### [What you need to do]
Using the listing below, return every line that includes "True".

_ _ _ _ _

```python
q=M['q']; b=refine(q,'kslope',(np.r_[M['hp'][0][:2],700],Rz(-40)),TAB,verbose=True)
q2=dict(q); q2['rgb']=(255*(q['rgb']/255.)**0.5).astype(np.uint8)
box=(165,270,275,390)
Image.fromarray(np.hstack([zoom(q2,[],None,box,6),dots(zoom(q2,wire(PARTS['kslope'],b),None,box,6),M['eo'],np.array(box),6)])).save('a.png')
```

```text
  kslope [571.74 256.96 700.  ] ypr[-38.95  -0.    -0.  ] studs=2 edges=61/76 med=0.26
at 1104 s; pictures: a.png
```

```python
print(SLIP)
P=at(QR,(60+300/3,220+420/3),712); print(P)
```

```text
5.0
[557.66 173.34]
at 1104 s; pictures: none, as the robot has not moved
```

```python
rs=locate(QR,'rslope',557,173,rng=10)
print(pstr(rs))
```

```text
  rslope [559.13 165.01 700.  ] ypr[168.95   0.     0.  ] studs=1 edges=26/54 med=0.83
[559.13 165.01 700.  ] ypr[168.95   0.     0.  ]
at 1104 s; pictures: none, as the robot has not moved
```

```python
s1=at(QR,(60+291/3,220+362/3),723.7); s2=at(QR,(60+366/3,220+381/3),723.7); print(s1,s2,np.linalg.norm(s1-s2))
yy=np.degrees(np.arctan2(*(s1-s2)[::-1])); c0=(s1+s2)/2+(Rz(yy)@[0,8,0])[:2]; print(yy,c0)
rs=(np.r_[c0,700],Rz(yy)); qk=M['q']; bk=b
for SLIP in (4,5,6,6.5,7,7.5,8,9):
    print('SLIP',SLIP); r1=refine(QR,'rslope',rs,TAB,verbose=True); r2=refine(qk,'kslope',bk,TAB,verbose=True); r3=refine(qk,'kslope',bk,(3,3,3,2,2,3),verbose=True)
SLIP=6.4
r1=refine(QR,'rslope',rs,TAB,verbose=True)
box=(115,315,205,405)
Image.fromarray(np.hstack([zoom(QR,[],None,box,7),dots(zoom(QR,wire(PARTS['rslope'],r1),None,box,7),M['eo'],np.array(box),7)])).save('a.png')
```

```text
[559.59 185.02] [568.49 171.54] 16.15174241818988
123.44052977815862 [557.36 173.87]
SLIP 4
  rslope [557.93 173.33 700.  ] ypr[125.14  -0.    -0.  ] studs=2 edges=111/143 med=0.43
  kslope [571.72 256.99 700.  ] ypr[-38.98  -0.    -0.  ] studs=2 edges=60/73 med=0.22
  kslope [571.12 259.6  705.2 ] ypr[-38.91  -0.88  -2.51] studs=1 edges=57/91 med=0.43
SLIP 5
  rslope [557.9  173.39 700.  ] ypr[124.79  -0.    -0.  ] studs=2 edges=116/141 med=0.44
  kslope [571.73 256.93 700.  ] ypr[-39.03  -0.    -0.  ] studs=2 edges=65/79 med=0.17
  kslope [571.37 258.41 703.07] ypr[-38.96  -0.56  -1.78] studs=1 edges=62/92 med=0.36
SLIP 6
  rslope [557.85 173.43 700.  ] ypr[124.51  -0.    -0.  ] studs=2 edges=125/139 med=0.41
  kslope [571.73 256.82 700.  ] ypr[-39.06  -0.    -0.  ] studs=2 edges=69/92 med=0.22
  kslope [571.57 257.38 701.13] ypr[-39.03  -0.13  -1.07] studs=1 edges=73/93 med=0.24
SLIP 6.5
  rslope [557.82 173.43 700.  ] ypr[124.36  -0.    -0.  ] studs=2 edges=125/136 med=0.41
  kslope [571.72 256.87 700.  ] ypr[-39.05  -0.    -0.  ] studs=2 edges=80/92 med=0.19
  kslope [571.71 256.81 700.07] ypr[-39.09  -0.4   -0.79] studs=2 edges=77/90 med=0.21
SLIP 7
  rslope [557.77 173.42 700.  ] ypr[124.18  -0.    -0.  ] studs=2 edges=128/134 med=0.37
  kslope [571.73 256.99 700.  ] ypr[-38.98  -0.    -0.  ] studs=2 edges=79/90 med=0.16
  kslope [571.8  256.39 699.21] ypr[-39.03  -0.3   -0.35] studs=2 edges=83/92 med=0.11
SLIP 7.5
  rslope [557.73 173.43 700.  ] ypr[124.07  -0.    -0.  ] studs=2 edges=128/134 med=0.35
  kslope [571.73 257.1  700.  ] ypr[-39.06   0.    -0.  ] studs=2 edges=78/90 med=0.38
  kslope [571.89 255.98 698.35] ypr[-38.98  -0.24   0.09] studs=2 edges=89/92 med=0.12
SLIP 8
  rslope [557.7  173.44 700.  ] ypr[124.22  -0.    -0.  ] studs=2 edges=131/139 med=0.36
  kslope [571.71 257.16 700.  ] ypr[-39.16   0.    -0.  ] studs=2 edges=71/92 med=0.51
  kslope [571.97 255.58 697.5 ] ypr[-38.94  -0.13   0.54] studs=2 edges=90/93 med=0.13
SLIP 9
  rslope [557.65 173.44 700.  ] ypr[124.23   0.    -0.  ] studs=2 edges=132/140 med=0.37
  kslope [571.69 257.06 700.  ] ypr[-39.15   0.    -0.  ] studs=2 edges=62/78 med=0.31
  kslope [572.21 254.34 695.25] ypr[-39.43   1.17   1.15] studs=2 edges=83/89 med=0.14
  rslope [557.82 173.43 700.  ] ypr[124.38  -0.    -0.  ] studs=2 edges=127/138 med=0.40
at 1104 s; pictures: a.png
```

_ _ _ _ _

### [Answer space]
q=M['q']; b=refine(q,'kslope',(np.r_[M['hp'][0][:2],700],Rz(-40)),TAB,verbose=True)
    print('SLIP',SLIP); r1=refine(QR,'rslope',rs,TAB,verbose=True); r2=refine(qk,'kslope',bk,TAB,verbose=True); r3=refine(qk,'kslope',bk,(3,3,3,2,2,3),verbose=True)
r1=refine(QR,'rslope',rs,TAB,verbose=True)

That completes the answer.